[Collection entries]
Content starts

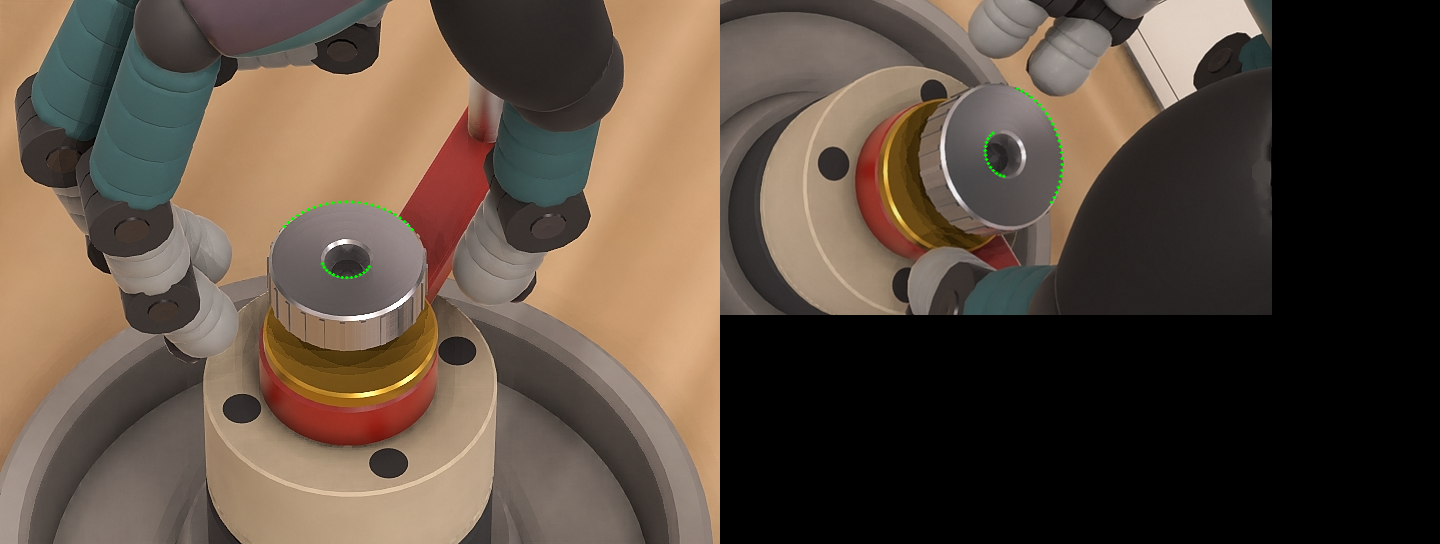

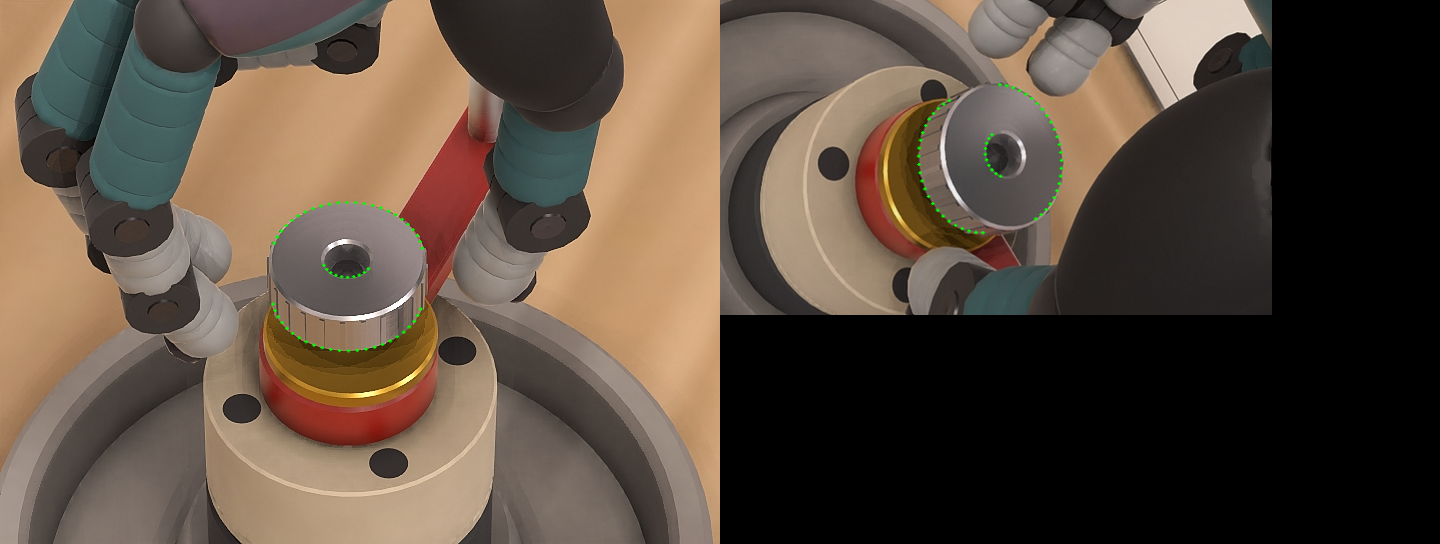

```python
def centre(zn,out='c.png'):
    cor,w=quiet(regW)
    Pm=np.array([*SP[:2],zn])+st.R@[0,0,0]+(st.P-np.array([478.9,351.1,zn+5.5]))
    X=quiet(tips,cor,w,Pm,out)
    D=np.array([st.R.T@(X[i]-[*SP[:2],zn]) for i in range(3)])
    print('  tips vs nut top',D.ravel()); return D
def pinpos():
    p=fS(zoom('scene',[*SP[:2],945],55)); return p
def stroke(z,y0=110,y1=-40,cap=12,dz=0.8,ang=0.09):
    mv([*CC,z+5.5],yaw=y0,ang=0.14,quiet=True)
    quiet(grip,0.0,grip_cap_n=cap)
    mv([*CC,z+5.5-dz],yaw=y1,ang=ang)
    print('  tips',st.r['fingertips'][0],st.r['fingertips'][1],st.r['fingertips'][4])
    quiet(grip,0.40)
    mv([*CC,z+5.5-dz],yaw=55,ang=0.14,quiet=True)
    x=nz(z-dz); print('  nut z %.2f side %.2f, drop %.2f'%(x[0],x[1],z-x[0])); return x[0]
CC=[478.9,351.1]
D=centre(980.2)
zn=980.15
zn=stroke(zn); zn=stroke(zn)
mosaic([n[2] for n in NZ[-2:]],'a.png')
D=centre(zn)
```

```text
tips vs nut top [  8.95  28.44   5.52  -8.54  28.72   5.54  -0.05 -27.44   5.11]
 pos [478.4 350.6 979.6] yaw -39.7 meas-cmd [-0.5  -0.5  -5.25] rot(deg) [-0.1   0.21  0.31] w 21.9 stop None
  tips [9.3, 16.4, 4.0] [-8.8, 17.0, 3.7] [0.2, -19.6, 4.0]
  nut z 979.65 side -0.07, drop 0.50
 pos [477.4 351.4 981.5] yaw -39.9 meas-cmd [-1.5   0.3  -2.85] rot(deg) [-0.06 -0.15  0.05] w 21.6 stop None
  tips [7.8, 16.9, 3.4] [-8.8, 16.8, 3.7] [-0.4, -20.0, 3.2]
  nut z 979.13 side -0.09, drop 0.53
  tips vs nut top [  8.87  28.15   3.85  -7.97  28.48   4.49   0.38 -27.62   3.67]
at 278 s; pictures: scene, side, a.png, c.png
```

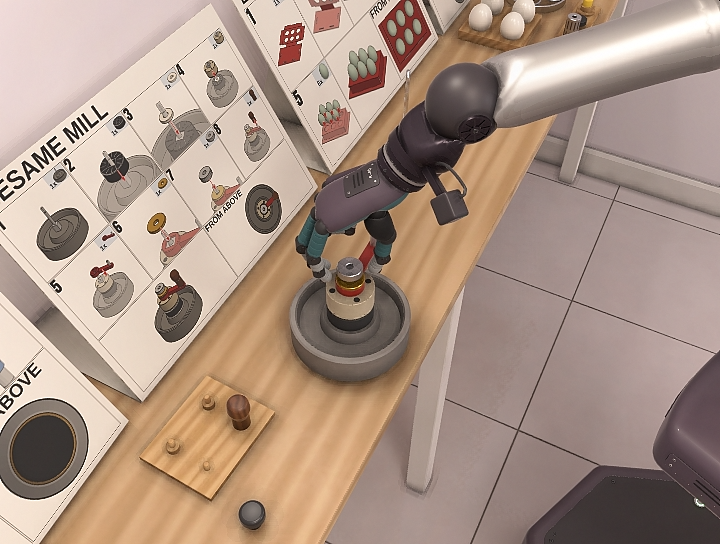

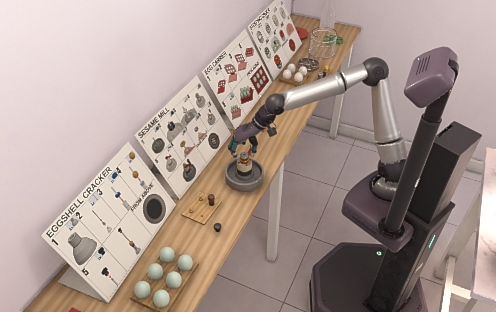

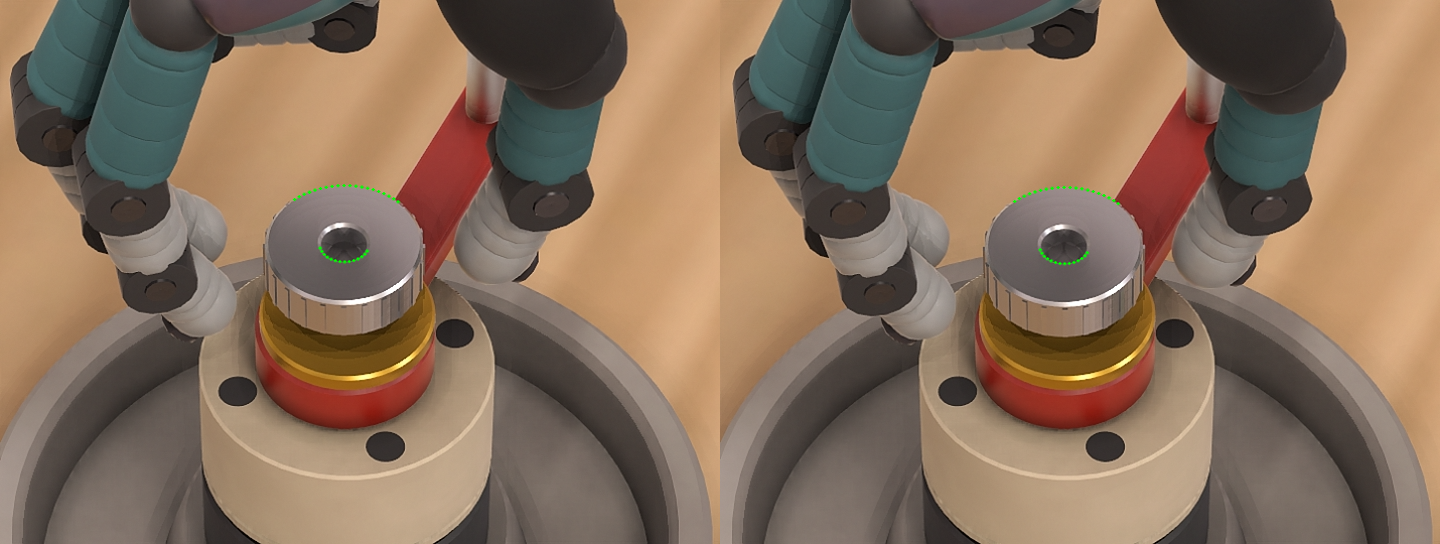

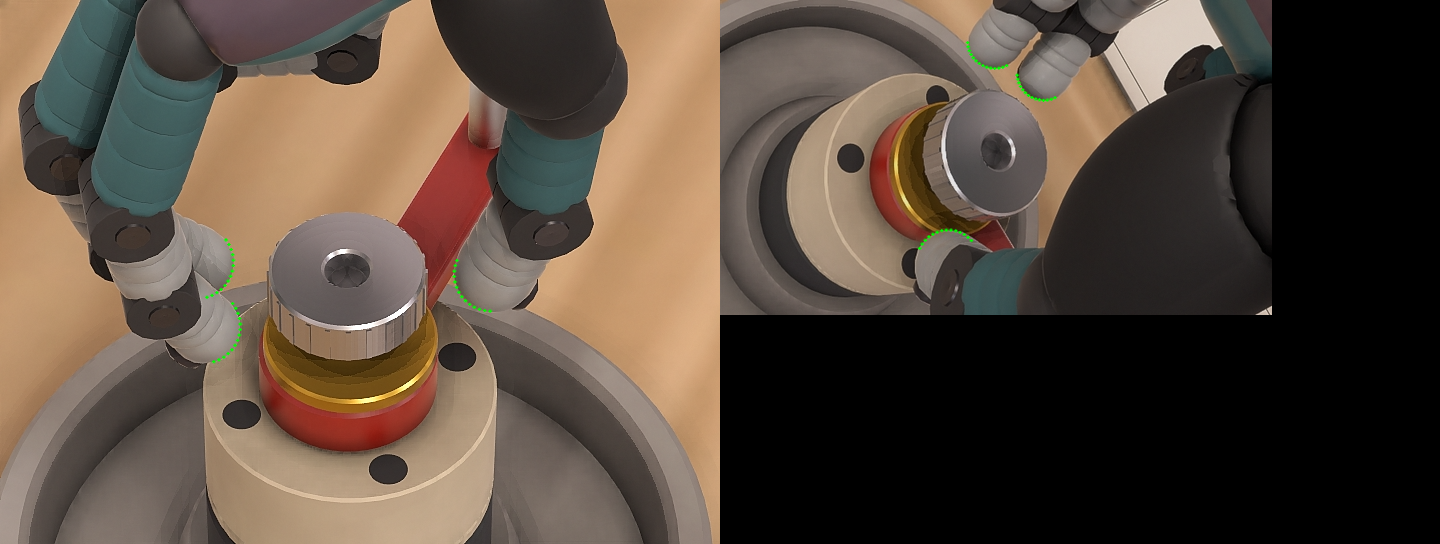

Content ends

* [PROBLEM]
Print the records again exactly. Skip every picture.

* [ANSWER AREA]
```python
def centre(zn,out='c.png'):
    cor,w=quiet(regW)
    Pm=np.array([*SP[:2],zn])+st.R@[0,0,0]+(st.P-np.array([478.9,351.1,zn+5.5]))
    X=quiet(tips,cor,w,Pm,out)
    D=np.array([st.R.T@(X[i]-[*SP[:2],zn]) for i in range(3)])
    print('  tips vs nut top',D.ravel()); return D
def pinpos():
    p=fS(zoom('scene',[*SP[:2],945],55)); return p
def stroke(z,y0=110,y1=-40,cap=12,dz=0.8,ang=0.09):
    mv([*CC,z+5.5],yaw=y0,ang=0.14,quiet=True)
    quiet(grip,0.0,grip_cap_n=cap)
    mv([*CC,z+5.5-dz],yaw=y1,ang=ang)
    print('  tips',st.r['fingertips'][0],st.r['fingertips'][1],st.r['fingertips'][4])
    quiet(grip,0.40)
    mv([*CC,z+5.5-dz],yaw=55,ang=0.14,quiet=True)
    x=nz(z-dz); print('  nut z %.2f side %.2f, drop %.2f'%(x[0],x[1],z-x[0])); return x[0]
CC=[478.9,351.1]
D=centre(980.2)
zn=980.15
zn=stroke(zn); zn=stroke(zn)
mosaic([n[2] for n in NZ[-2:]],'a.png')
D=centre(zn)
```

```text
tips vs nut top [  8.95  28.44   5.52  -8.54  28.72   5.54  -0.05 -27.44   5.11]
 pos [478.4 350.6 979.6] yaw -39.7 meas-cmd [-0.5  -0.5  -5.25] rot(deg) [-0.1   0.21  0.31] w 21.9 stop None
  tips [9.3, 16.4, 4.0] [-8.8, 17.0, 3.7] [0.2, -19.6, 4.0]
  nut z 979.65 side -0.07, drop 0.50
 pos [477.4 351.4 981.5] yaw -39.9 meas-cmd [-1.5   0.3  -2.85] rot(deg) [-0.06 -0.15  0.05] w 21.6 stop None
  tips [7.8, 16.9, 3.4] [-8.8, 16.8, 3.7] [-0.4, -20.0, 3.2]
  nut z 979.13 side -0.09, drop 0.53
  tips vs nut top [  8.87  28.15   3.85  -7.97  28.48   4.49   0.38 -27.62   3.67]
at 278 s; pictures: scene, side, a.png, c.png
```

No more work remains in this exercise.